Il y a une injustice énorme à vouloir faire porter le chapeau à tout le monde, y compris les plus précaires qui peuvent enfin goûter un peu aux fruits de la consommation. Ne soyons pas dupes. J’entends mes collègues se vanter de se déplacer à vélo et de manger bio tout en ayant les moyens de faire quatre fois le tour de la planète pour des colloques.

« Fichons la paix au citoyen lambda. »

Vous voyez : ce n’est pas bien. C’est même mal.

Il ne faut pas faire dans le moralisme mais dans le politique pour cibler les réels responsables de l’exploitation des ressources naturelles. Fichons la paix au citoyen lambda.

Réclamer de ses parents de consommer autrement, ça ne sert à rien alors.

Qu’on ne me fasse pas dire ce que je n’ai pas dit. C’est très salutaire qu’il y ait une démocratisation du débat écologique. Le monde scientifique comme la presse se sont emparés de la problématique. C’est très salutaire que les informations climatiques soient prises au sérieux. La jeunesse qui réagit, c’est une bénédiction. Les jeunes d’aujourd’hui ont soif de justice comme cela a toujours été le cas. Cela se passe de la même manière qu’à l’époque de la guerre contre le Vietnam ou des luttes marxistes qui étaient également largement médiatisées.

« Politisons le débat. Ne le moralisons pas. »

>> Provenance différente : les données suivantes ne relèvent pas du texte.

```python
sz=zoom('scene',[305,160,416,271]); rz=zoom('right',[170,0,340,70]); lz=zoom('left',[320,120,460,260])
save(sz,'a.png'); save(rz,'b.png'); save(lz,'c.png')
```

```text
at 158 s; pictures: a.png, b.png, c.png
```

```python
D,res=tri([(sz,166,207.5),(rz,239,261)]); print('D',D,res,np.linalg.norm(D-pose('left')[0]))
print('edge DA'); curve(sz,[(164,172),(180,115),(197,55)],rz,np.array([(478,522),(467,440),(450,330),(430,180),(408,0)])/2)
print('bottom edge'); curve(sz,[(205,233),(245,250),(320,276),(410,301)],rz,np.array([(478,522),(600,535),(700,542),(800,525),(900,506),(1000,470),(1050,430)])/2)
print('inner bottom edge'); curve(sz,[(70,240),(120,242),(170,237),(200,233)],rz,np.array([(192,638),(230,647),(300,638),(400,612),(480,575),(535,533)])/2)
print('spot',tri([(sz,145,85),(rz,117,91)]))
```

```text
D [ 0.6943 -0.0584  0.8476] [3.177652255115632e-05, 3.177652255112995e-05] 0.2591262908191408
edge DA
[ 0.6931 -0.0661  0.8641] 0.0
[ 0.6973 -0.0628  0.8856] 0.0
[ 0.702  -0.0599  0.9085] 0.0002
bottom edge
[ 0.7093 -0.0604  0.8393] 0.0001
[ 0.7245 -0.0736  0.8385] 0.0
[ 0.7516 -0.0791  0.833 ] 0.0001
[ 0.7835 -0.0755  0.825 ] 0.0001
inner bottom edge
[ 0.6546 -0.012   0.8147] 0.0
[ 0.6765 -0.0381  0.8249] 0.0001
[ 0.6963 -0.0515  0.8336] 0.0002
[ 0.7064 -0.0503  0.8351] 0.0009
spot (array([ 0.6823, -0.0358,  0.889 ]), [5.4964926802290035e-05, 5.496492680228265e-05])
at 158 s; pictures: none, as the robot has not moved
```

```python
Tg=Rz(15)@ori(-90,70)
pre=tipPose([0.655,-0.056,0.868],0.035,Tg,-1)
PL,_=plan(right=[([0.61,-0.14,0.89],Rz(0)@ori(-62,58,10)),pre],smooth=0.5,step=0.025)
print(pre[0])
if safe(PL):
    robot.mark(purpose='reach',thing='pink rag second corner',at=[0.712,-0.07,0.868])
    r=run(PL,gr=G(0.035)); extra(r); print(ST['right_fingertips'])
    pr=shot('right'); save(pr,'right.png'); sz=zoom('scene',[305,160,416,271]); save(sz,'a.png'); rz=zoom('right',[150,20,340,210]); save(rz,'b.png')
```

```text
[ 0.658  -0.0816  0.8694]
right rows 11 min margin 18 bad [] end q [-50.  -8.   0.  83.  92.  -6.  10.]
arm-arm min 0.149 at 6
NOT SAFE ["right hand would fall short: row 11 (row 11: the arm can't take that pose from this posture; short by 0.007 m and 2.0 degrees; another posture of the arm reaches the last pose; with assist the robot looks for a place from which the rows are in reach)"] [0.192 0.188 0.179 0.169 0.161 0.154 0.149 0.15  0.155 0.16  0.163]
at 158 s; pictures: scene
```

Les critiques sont assez conservatrices.

Oui. De mai 68 à nos jours, on a demandé aux jeunes de se tenir à leur place, d’étudier et de se taire. Mai 68 était une révolte étudiante qui a permis des progrès colossaux. Si aujourd’hui il est devenu insupportable de voir une femme être harcelée ou cantonnée au foyer, c’est grâce à mai 68. C’était une lutte libérale au sens idéologique du terme et non économique.

Tout cela est très émotionnel.

Les luttes sociales le sont toujours. Cela passe par la peur de l’avenir. Les engagements seront toujours très émotionnels. Si les jeunes moralisent aujourd’hui les efforts individuels, ils louperont tout. Même si ces jeunes exigent de leurs parents des changements. Mon ado me demande d’acheter un vélo électrique et je vais le faire parce qu’il a raison. Mais politisons le débat. Ne le moralisons surtout pas.